Playboy: What was the context?
Franken: Well, the sketch begins with Pat Nixon in the White House, writing in her diary and looking back over her memories. Then we cut to Nixon talking to the Presidential portraits, saying, "You, Abe, you're lucky, they shot you. Come on, clot, move up to my heart and kill me, kill me." Then David and Julie Eisenhower come in and David says, "Mr. President, Julie and I think you ought to go up to bed." And Nixon says, "Aw, shut up. God he does look like Howdy Doody!: And Julie says, "Daddy, you're not going to resign, are you?"

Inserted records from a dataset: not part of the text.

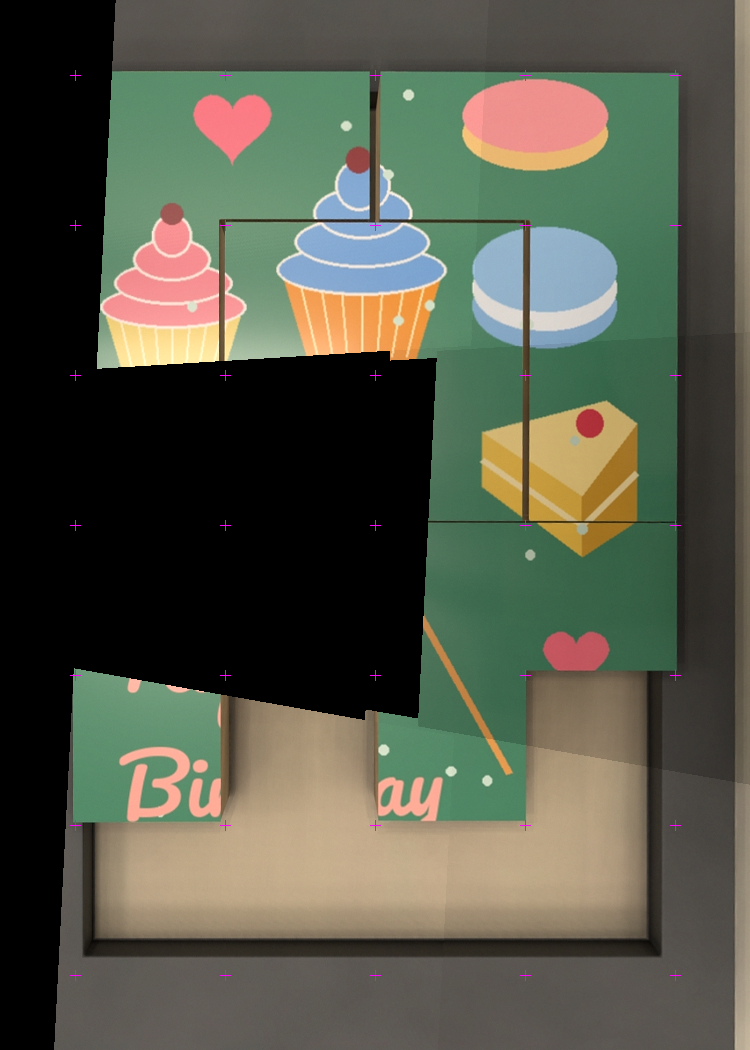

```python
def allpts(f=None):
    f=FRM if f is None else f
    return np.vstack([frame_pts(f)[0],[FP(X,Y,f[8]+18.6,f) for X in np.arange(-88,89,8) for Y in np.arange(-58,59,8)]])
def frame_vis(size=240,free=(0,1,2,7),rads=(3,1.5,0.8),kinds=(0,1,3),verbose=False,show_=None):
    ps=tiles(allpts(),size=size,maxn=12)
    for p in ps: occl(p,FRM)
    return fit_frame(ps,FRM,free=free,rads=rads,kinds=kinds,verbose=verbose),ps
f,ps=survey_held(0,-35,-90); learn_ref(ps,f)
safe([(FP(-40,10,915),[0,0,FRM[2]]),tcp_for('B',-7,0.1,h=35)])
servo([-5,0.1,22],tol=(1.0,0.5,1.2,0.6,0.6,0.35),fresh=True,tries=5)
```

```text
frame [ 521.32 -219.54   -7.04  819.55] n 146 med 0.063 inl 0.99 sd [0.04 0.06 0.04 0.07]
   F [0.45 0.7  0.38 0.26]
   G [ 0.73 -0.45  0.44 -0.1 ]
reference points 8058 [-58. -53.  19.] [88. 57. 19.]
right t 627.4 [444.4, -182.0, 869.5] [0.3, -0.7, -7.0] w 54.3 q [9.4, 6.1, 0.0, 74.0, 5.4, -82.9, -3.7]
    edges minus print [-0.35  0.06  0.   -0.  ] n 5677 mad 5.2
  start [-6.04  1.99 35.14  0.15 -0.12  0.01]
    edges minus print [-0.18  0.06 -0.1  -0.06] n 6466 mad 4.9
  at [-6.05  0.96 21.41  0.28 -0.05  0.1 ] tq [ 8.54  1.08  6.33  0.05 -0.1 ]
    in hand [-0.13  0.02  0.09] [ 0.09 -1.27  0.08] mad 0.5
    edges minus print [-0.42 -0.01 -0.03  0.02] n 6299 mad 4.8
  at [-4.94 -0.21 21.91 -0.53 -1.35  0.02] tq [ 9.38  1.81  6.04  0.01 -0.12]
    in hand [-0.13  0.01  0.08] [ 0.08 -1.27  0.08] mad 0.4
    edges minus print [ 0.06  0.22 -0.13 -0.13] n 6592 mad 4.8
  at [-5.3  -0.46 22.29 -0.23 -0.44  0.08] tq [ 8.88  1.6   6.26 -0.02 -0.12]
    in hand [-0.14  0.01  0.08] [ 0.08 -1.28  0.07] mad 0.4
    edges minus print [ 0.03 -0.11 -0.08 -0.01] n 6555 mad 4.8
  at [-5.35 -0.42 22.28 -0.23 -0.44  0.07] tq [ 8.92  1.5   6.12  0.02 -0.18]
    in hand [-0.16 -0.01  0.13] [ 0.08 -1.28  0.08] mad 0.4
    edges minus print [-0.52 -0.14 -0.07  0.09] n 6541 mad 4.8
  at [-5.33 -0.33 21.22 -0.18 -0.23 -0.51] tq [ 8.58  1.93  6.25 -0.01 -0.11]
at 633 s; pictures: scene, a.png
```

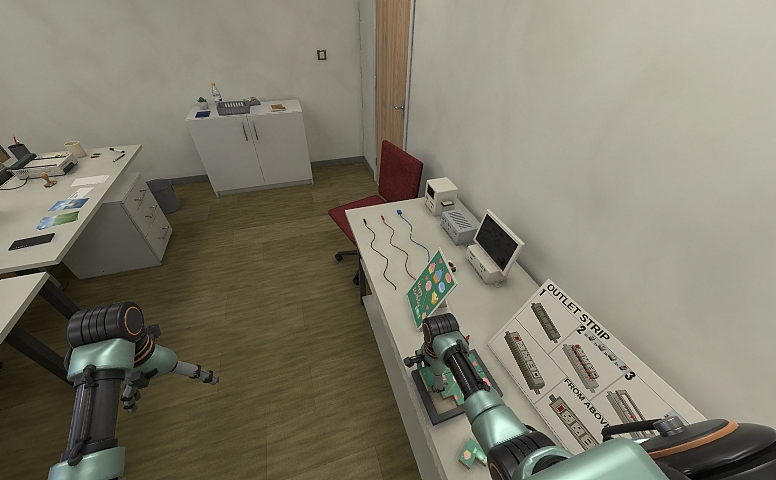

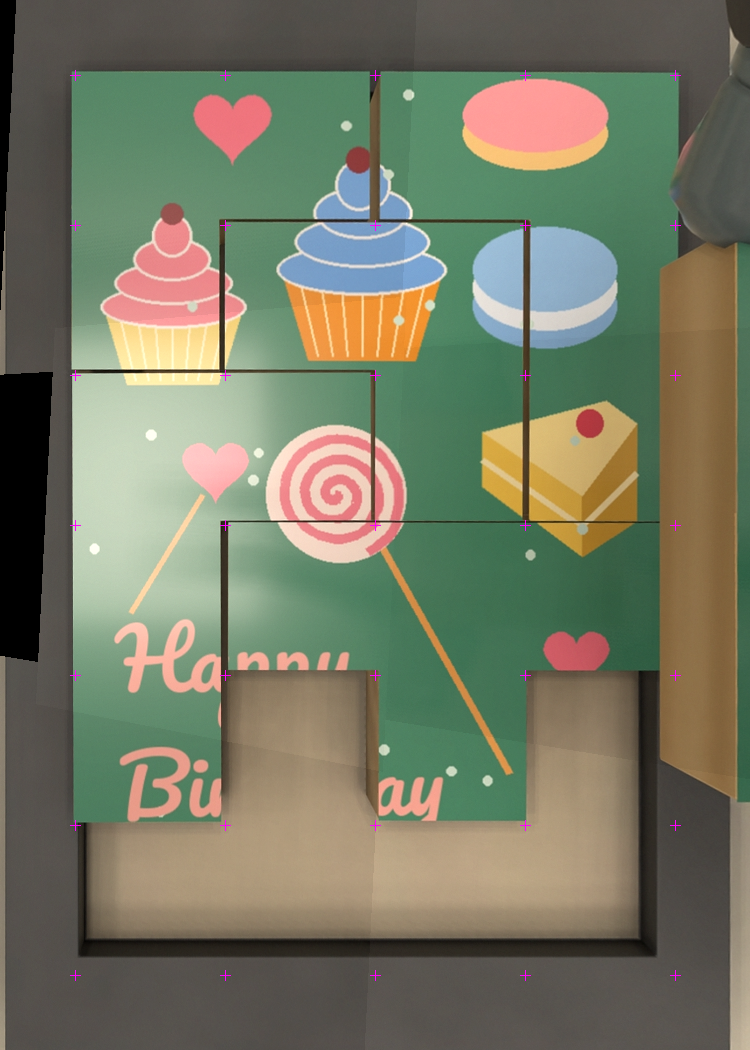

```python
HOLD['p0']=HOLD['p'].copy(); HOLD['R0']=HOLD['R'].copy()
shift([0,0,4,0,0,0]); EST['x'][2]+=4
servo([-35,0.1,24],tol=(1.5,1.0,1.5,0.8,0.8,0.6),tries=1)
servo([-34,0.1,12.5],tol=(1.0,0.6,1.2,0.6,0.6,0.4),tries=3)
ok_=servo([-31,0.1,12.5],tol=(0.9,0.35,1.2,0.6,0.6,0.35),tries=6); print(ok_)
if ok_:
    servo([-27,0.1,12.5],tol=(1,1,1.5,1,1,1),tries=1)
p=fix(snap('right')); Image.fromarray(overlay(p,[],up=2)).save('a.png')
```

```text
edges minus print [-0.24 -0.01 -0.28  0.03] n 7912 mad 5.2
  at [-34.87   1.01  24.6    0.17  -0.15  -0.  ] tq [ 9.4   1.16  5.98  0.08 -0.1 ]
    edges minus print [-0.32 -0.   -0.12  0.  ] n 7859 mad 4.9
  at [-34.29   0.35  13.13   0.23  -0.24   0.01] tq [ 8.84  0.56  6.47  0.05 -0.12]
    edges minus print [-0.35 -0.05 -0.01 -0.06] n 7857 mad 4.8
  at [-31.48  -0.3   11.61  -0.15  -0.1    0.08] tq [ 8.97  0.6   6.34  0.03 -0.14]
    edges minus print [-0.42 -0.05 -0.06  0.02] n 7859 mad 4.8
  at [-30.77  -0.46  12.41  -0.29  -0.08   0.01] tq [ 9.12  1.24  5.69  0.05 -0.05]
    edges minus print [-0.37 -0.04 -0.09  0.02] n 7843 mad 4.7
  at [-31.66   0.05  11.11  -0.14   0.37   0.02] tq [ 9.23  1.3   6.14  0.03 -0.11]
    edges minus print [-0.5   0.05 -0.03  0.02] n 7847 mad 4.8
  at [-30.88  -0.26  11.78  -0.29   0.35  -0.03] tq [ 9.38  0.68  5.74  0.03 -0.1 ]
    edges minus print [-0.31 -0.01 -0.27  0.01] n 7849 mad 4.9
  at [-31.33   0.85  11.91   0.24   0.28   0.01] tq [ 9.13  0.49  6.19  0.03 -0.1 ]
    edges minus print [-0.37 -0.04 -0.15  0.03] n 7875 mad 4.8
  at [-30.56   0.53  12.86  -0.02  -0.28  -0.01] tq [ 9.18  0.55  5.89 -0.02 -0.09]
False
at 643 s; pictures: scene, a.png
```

Davis: And Nixon says, "No, no. A pessimist would resign. I'm an optimist." Julie says, "That's right, Daddy, it's the pessimists who want you to resign, isn't it?" Then Nixon says, "That's right. Remember that Army hospital we visiting in Vietnam? There was a young injured soldier there from Des Moines, Iowa. He'd been hit in the eye with a surface-to-air missile and he had only four pints of blood left in his body. And, as you know, man normally has eight pints of blood in his body. Now, the pessimists would say that that boy was half empty. I like to think that he was half full."
Franken: And then Chevy, who played David Eisenhower, says, "That's right, Mr. President. I was just talking to two reporters from the Washington Post and they said they thought you were half crazy and I told them I like to think of you as half sane."
Davis: Then Julie and David leave and Nixon goes up to the portrait of J.F.K. and says, "You, Kennedy, you always looked so good all the time. They're going to find out about you, too, the President, having sex with women within these very walls. That never happened when Dick Nixon was President. Never." And then he breaks down and we cut to Pat and she's writing "Never" in her diary.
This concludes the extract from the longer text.